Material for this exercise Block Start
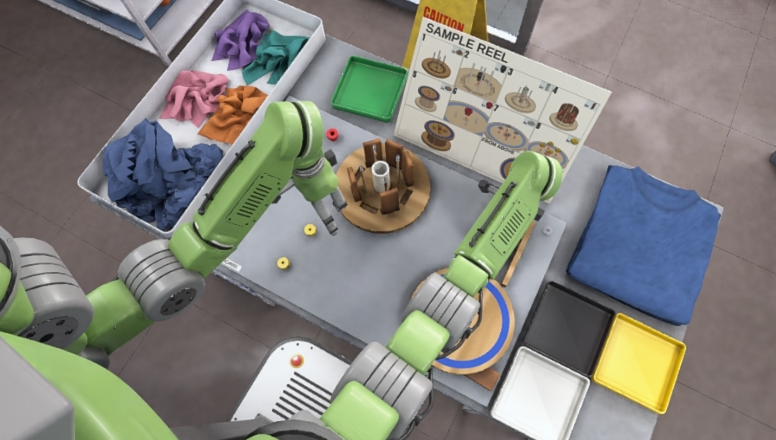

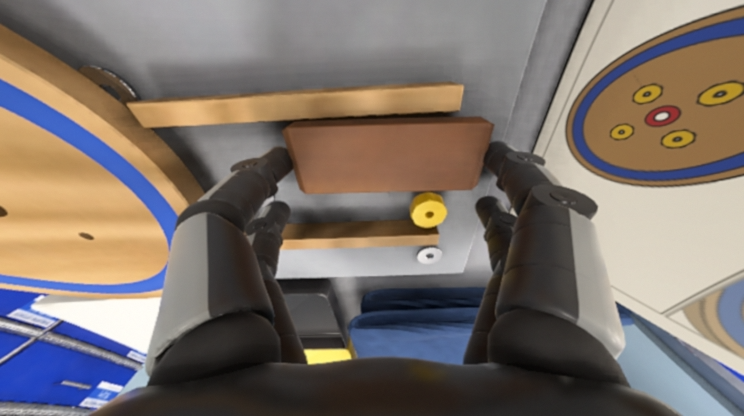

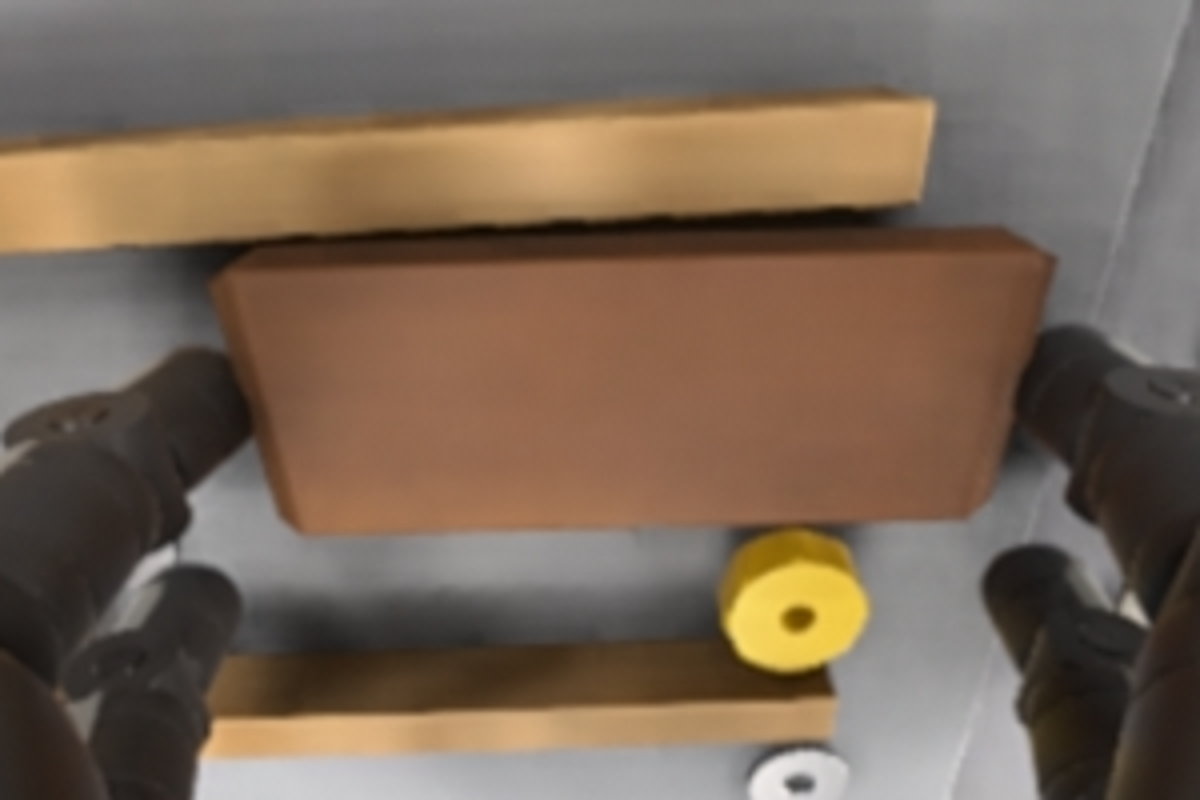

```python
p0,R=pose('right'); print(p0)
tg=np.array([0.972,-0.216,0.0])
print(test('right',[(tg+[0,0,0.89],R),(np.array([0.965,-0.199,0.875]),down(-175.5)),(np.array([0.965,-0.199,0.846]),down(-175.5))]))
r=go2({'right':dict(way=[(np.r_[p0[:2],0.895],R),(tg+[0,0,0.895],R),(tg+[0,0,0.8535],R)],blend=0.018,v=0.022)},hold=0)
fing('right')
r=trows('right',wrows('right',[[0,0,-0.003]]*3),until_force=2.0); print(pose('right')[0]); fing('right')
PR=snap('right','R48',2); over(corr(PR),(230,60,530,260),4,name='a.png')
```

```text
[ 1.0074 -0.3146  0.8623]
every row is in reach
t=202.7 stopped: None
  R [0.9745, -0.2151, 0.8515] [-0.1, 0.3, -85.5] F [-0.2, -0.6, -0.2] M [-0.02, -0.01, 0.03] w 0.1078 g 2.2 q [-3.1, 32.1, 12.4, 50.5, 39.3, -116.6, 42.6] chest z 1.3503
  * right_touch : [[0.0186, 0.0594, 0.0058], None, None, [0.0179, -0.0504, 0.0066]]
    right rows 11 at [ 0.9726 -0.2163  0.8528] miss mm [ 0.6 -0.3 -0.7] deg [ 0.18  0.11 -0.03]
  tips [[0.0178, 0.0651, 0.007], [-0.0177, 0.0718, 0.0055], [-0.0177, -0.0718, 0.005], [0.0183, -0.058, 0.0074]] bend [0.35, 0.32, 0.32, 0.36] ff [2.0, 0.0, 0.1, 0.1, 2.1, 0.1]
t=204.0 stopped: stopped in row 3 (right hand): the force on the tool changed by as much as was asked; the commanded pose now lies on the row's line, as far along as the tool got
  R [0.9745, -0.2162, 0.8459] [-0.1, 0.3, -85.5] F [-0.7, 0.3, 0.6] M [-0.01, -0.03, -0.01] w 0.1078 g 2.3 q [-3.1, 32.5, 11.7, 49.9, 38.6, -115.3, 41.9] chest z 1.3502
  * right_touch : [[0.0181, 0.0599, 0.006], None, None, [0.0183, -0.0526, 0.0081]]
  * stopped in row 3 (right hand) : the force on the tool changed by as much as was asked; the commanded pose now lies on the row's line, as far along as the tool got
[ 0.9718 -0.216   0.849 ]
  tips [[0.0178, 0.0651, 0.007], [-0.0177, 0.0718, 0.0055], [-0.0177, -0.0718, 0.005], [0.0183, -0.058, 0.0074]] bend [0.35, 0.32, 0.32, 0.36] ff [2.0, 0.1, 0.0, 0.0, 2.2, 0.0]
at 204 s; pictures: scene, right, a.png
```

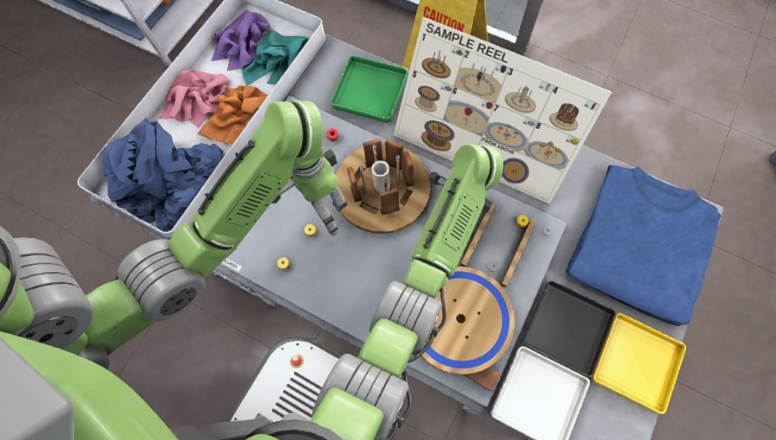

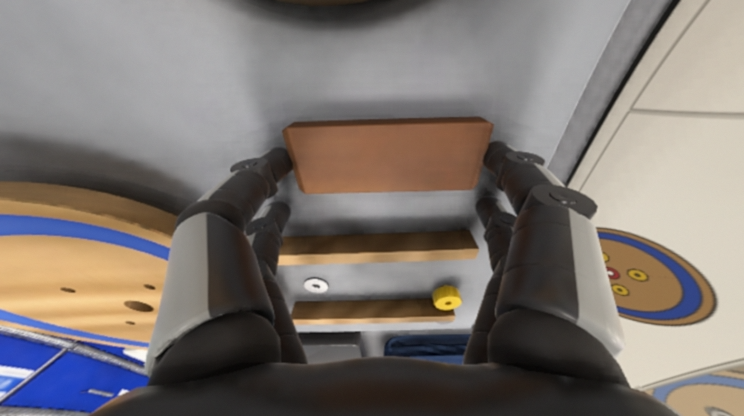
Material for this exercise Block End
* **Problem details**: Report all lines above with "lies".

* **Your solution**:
t=204.0 stopped: stopped in row 3 (right hand): the force on the tool changed by as much as was asked; the commanded pose now lies on the row's line, as far along as the tool got
  * stopped in row 3 (right hand) : the force on the tool changed by as much as was asked; the commanded pose now lies on the row's line, as far along as the tool got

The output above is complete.